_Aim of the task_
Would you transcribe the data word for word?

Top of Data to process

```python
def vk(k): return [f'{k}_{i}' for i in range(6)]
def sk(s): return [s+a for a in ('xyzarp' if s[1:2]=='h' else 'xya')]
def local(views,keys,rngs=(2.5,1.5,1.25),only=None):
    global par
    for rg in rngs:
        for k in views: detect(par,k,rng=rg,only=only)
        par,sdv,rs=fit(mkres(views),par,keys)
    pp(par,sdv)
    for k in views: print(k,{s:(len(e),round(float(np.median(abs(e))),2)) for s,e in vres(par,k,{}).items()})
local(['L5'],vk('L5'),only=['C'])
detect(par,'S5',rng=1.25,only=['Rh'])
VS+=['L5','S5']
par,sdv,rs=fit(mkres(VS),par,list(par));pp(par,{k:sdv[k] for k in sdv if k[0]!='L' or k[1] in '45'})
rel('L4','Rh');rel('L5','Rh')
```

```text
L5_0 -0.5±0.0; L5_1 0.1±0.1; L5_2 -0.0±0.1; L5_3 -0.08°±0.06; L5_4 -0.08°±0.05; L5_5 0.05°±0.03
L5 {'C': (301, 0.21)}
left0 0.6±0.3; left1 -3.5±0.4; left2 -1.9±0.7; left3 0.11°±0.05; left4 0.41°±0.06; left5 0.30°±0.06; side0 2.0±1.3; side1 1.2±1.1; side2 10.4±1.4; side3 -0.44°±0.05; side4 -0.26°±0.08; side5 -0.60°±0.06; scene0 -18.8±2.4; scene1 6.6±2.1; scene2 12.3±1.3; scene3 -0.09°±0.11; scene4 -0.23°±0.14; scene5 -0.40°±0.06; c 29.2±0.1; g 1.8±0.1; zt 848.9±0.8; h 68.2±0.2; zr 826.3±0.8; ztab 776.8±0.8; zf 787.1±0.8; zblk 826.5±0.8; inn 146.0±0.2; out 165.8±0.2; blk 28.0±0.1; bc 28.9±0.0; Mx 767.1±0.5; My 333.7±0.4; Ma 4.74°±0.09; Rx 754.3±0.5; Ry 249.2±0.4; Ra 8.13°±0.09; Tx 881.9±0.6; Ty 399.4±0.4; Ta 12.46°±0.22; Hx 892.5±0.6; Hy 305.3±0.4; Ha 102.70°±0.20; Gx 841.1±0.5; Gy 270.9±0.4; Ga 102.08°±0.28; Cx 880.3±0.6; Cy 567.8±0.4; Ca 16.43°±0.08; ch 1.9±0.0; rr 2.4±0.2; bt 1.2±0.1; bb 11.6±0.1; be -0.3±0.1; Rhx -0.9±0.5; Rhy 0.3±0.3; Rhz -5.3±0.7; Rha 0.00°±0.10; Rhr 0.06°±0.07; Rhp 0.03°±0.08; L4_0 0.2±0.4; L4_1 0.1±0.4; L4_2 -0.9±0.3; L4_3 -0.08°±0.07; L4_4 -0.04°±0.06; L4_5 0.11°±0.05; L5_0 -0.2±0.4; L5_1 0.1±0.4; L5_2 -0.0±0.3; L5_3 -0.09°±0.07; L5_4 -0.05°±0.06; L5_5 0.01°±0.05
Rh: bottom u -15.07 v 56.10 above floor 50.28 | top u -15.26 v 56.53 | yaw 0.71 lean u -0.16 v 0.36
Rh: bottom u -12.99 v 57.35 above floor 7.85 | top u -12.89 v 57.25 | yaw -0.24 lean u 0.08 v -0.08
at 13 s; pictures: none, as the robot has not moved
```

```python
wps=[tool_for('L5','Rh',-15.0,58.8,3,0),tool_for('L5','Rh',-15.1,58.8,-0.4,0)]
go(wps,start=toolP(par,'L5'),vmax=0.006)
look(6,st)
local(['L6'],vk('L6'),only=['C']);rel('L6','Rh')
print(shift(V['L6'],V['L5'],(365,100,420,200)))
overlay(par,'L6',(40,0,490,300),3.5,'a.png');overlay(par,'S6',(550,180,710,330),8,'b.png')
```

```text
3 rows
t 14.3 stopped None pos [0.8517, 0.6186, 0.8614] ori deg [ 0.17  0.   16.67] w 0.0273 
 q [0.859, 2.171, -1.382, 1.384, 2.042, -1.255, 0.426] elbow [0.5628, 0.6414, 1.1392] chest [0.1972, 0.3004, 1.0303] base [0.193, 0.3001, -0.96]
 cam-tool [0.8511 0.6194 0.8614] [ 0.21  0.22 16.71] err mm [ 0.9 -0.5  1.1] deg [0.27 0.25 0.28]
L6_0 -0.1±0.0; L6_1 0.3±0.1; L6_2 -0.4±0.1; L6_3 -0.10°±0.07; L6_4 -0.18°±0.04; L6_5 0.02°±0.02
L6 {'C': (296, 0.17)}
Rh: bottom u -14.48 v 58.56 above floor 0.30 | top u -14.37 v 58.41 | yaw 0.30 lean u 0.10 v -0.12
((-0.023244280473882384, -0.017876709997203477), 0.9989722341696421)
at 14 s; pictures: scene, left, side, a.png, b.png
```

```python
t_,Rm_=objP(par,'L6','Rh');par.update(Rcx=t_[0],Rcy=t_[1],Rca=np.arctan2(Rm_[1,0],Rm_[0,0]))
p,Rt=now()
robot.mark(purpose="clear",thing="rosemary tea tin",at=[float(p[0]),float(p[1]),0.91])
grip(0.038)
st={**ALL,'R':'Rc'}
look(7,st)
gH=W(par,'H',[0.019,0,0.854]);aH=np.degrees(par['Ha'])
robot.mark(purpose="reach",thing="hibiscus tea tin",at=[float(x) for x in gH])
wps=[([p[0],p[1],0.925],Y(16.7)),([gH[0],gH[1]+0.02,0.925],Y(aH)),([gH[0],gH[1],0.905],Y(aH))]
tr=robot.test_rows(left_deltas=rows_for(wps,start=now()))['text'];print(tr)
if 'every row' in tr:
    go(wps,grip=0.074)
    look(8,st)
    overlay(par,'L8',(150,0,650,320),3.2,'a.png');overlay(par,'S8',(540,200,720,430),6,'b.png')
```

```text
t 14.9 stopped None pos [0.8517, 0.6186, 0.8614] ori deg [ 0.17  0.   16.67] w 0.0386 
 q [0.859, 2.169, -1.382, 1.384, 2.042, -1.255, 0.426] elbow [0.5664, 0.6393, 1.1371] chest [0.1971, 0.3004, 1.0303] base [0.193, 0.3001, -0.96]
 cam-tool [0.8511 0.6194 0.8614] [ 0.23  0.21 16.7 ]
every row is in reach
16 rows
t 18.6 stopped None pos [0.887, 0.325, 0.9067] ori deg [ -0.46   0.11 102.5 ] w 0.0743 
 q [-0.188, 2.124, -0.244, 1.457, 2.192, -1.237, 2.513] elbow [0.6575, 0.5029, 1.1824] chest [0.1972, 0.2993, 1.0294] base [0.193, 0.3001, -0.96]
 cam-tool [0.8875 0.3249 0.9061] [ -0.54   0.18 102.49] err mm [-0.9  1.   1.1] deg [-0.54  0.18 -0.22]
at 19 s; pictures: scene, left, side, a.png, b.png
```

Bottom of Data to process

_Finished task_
```python
def vk(k): return [f'{k}_{i}' for i in range(6)]
def sk(s): return [s+a for a in ('xyzarp' if s[1:2]=='h' else 'xya')]
def local(views,keys,rngs=(2.5,1.5,1.25),only=None):
    global par
    for rg in rngs:
        for k in views: detect(par,k,rng=rg,only=only)
        par,sdv,rs=fit(mkres(views),par,keys)
    pp(par,sdv)
    for k in views: print(k,{s:(len(e),round(float(np.median(abs(e))),2)) for s,e in vres(par,k,{}).items()})
local(['L5'],vk('L5'),only=['C'])
detect(par,'S5',rng=1.25,only=['Rh'])
VS+=['L5','S5']
par,sdv,rs=fit(mkres(VS),par,list(par));pp(par,{k:sdv[k] for k in sdv if k[0]!='L' or k[1] in '45'})
rel('L4','Rh');rel('L5','Rh')
```

```text
L5_0 -0.5±0.0; L5_1 0.1±0.1; L5_2 -0.0±0.1; L5_3 -0.08°±0.06; L5_4 -0.08°±0.05; L5_5 0.05°±0.03
L5 {'C': (301, 0.21)}
left0 0.6±0.3; left1 -3.5±0.4; left2 -1.9±0.7; left3 0.11°±0.05; left4 0.41°±0.06; left5 0.30°±0.06; side0 2.0±1.3; side1 1.2±1.1; side2 10.4±1.4; side3 -0.44°±0.05; side4 -0.26°±0.08; side5 -0.60°±0.06; scene0 -18.8±2.4; scene1 6.6±2.1; scene2 12.3±1.3; scene3 -0.09°±0.11; scene4 -0.23°±0.14; scene5 -0.40°±0.06; c 29.2±0.1; g 1.8±0.1; zt 848.9±0.8; h 68.2±0.2; zr 826.3±0.8; ztab 776.8±0.8; zf 787.1±0.8; zblk 826.5±0.8; inn 146.0±0.2; out 165.8±0.2; blk 28.0±0.1; bc 28.9±0.0; Mx 767.1±0.5; My 333.7±0.4; Ma 4.74°±0.09; Rx 754.3±0.5; Ry 249.2±0.4; Ra 8.13°±0.09; Tx 881.9±0.6; Ty 399.4±0.4; Ta 12.46°±0.22; Hx 892.5±0.6; Hy 305.3±0.4; Ha 102.70°±0.20; Gx 841.1±0.5; Gy 270.9±0.4; Ga 102.08°±0.28; Cx 880.3±0.6; Cy 567.8±0.4; Ca 16.43°±0.08; ch 1.9±0.0; rr 2.4±0.2; bt 1.2±0.1; bb 11.6±0.1; be -0.3±0.1; Rhx -0.9±0.5; Rhy 0.3±0.3; Rhz -5.3±0.7; Rha 0.00°±0.10; Rhr 0.06°±0.07; Rhp 0.03°±0.08; L4_0 0.2±0.4; L4_1 0.1±0.4; L4_2 -0.9±0.3; L4_3 -0.08°±0.07; L4_4 -0.04°±0.06; L4_5 0.11°±0.05; L5_0 -0.2±0.4; L5_1 0.1±0.4; L5_2 -0.0±0.3; L5_3 -0.09°±0.07; L5_4 -0.05°±0.06; L5_5 0.01°±0.05
Rh: bottom u -15.07 v 56.10 above floor 50.28 | top u -15.26 v 56.53 | yaw 0.71 lean u -0.16 v 0.36
Rh: bottom u -12.99 v 57.35 above floor 7.85 | top u -12.89 v 57.25 | yaw -0.24 lean u 0.08 v -0.08
at 13 s; pictures: none, as the robot has not moved
```

```python
wps=[tool_for('L5','Rh',-15.0,58.8,3,0),tool_for('L5','Rh',-15.1,58.8,-0.4,0)]
go(wps,start=toolP(par,'L5'),vmax=0.006)
look(6,st)
local(['L6'],vk('L6'),only=['C']);rel('L6','Rh')
print(shift(V['L6'],V['L5'],(365,100,420,200)))
overlay(par,'L6',(40,0,490,300),3.5,'a.png');overlay(par,'S6',(550,180,710,330),8,'b.png')
```

```text
3 rows
t 14.3 stopped None pos [0.8517, 0.6186, 0.8614] ori deg [ 0.17  0.   16.67] w 0.0273 
 q [0.859, 2.171, -1.382, 1.384, 2.042, -1.255, 0.426] elbow [0.5628, 0.6414, 1.1392] chest [0.1972, 0.3004, 1.0303] base [0.193, 0.3001, -0.96]
 cam-tool [0.8511 0.6194 0.8614] [ 0.21  0.22 16.71] err mm [ 0.9 -0.5  1.1] deg [0.27 0.25 0.28]
L6_0 -0.1±0.0; L6_1 0.3±0.1; L6_2 -0.4±0.1; L6_3 -0.10°±0.07; L6_4 -0.18°±0.04; L6_5 0.02°±0.02
L6 {'C': (296, 0.17)}
Rh: bottom u -14.48 v 58.56 above floor 0.30 | top u -14.37 v 58.41 | yaw 0.30 lean u 0.10 v -0.12
((-0.023244280473882384, -0.017876709997203477), 0.9989722341696421)
at 14 s; pictures: scene, left, side, a.png, b.png
```

```python
t_,Rm_=objP(par,'L6','Rh');par.update(Rcx=t_[0],Rcy=t_[1],Rca=np.arctan2(Rm_[1,0],Rm_[0,0]))
p,Rt=now()
robot.mark(purpose="clear",thing="rosemary tea tin",at=[float(p[0]),float(p[1]),0.91])
grip(0.038)
st={**ALL,'R':'Rc'}
look(7,st)
gH=W(par,'H',[0.019,0,0.854]);aH=np.degrees(par['Ha'])
robot.mark(purpose="reach",thing="hibiscus tea tin",at=[float(x) for x in gH])
wps=[([p[0],p[1],0.925],Y(16.7)),([gH[0],gH[1]+0.02,0.925],Y(aH)),([gH[0],gH[1],0.905],Y(aH))]
tr=robot.test_rows(left_deltas=rows_for(wps,start=now()))['text'];print(tr)
if 'every row' in tr:
    go(wps,grip=0.074)
    look(8,st)
    overlay(par,'L8',(150,0,650,320),3.2,'a.png');overlay(par,'S8',(540,200,720,430),6,'b.png')
```

```text
t 14.9 stopped None pos [0.8517, 0.6186, 0.8614] ori deg [ 0.17  0.   16.67] w 0.0386 
 q [0.859, 2.169, -1.382, 1.384, 2.042, -1.255, 0.426] elbow [0.5664, 0.6393, 1.1371] chest [0.1971, 0.3004, 1.0303] base [0.193, 0.3001, -0.96]
 cam-tool [0.8511 0.6194 0.8614] [ 0.23  0.21 16.7 ]
every row is in reach
16 rows
t 18.6 stopped None pos [0.887, 0.325, 0.9067] ori deg [ -0.46   0.11 102.5 ] w 0.0743 
 q [-0.188, 2.124, -0.244, 1.457, 2.192, -1.237, 2.513] elbow [0.6575, 0.5029, 1.1824] chest [0.1972, 0.2993, 1.0294] base [0.193, 0.3001, -0.96]
 cam-tool [0.8875 0.3249 0.9061] [ -0.54   0.18 102.49] err mm [-0.9  1.   1.1] deg [-0.54  0.18 -0.22]
at 19 s; pictures: scene, left, side, a.png, b.png
```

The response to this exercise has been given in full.